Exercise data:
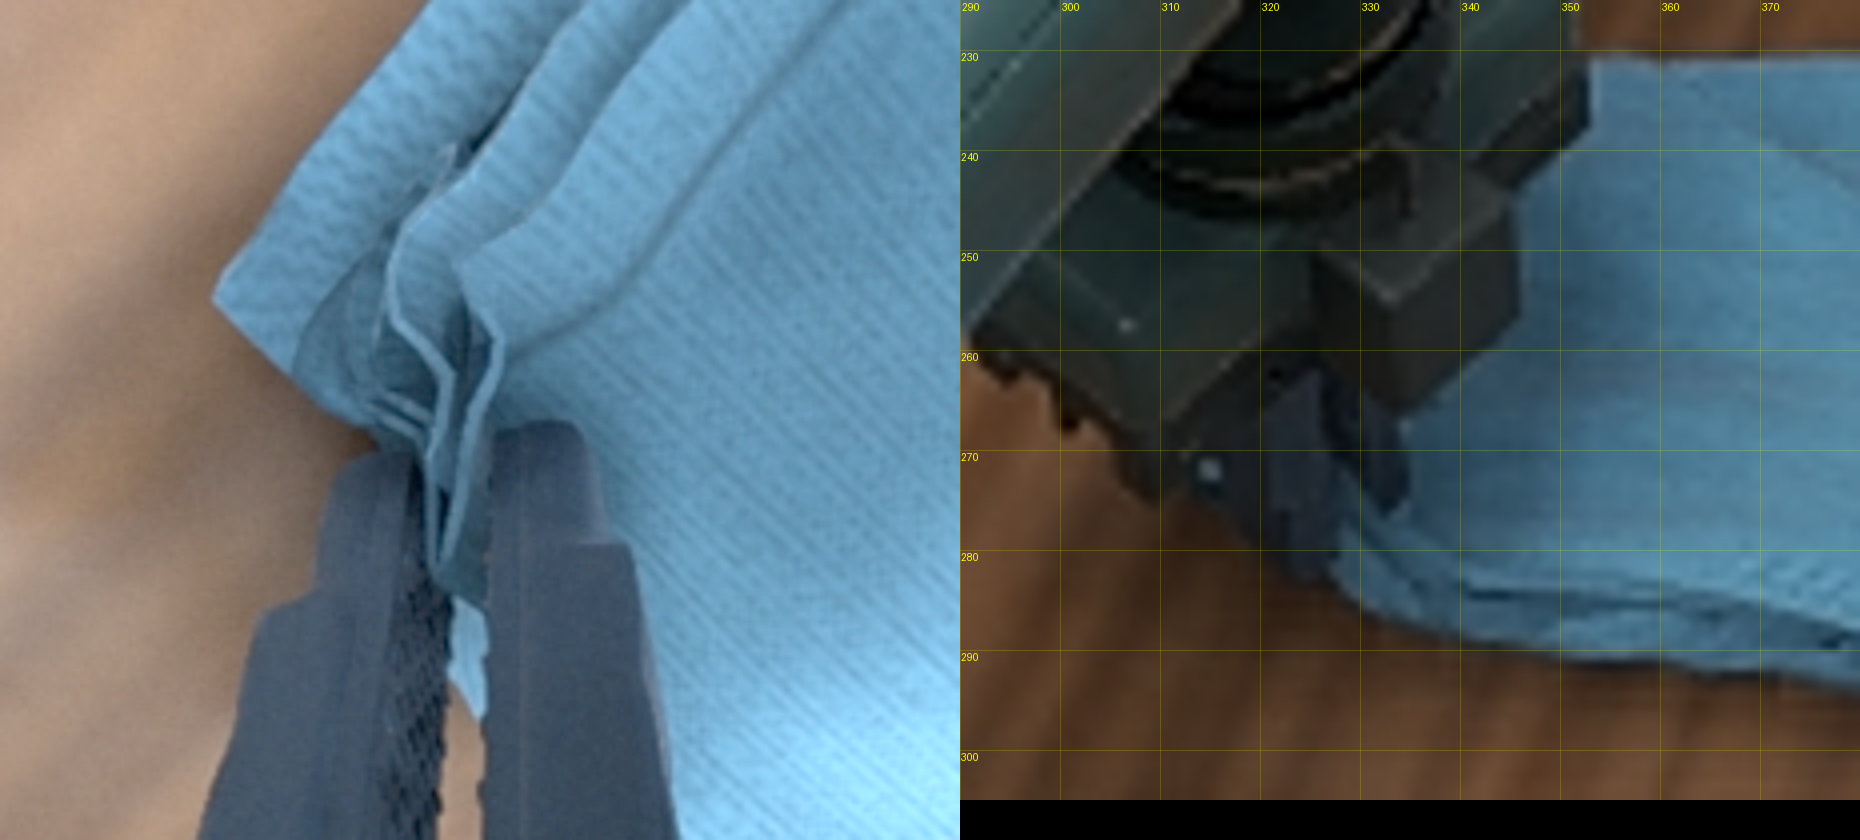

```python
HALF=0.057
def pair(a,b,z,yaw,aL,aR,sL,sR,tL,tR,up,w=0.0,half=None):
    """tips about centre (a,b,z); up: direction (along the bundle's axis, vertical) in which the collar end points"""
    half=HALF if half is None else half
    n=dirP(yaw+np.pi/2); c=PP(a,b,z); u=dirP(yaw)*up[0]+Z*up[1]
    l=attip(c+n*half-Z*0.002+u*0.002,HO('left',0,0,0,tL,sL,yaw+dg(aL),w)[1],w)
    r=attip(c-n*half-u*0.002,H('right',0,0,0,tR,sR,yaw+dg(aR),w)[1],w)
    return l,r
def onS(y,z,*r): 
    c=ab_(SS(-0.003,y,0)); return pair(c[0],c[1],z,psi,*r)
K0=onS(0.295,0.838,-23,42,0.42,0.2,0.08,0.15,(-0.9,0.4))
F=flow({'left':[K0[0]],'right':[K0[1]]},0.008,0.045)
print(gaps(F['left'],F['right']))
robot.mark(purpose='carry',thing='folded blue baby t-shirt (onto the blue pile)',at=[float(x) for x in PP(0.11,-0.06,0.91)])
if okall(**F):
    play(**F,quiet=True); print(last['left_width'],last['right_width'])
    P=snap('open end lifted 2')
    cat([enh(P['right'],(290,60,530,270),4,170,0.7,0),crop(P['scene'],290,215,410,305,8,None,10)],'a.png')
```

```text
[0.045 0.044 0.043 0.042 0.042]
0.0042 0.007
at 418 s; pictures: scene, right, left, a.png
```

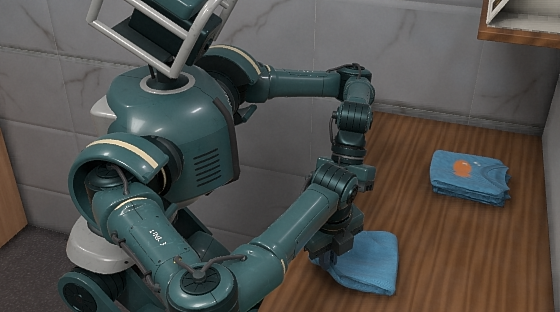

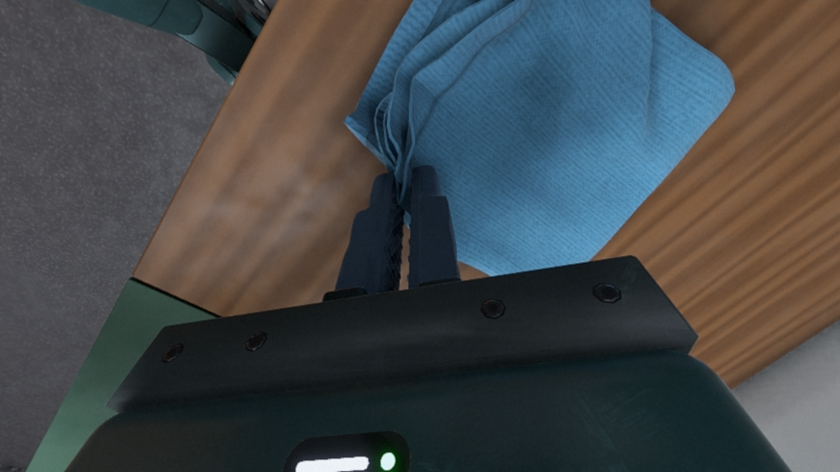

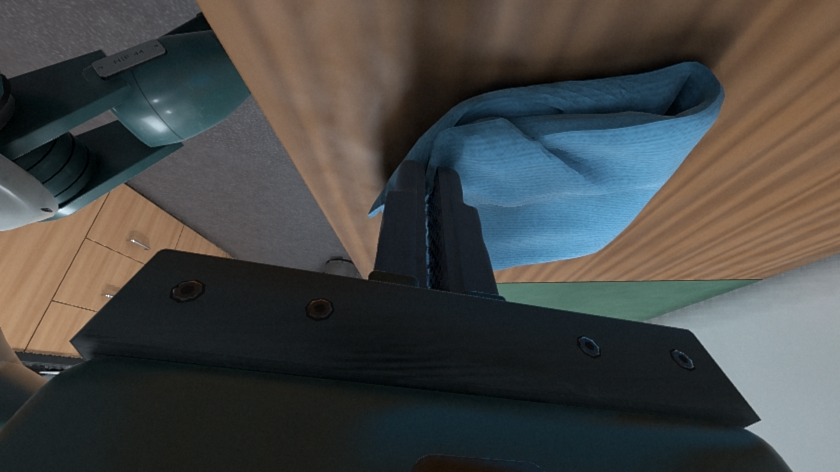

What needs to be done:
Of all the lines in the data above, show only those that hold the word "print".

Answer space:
print(gaps(F['left'],F['right']))
    play(**F,quiet=True); print(last['left_width'],last['right_width'])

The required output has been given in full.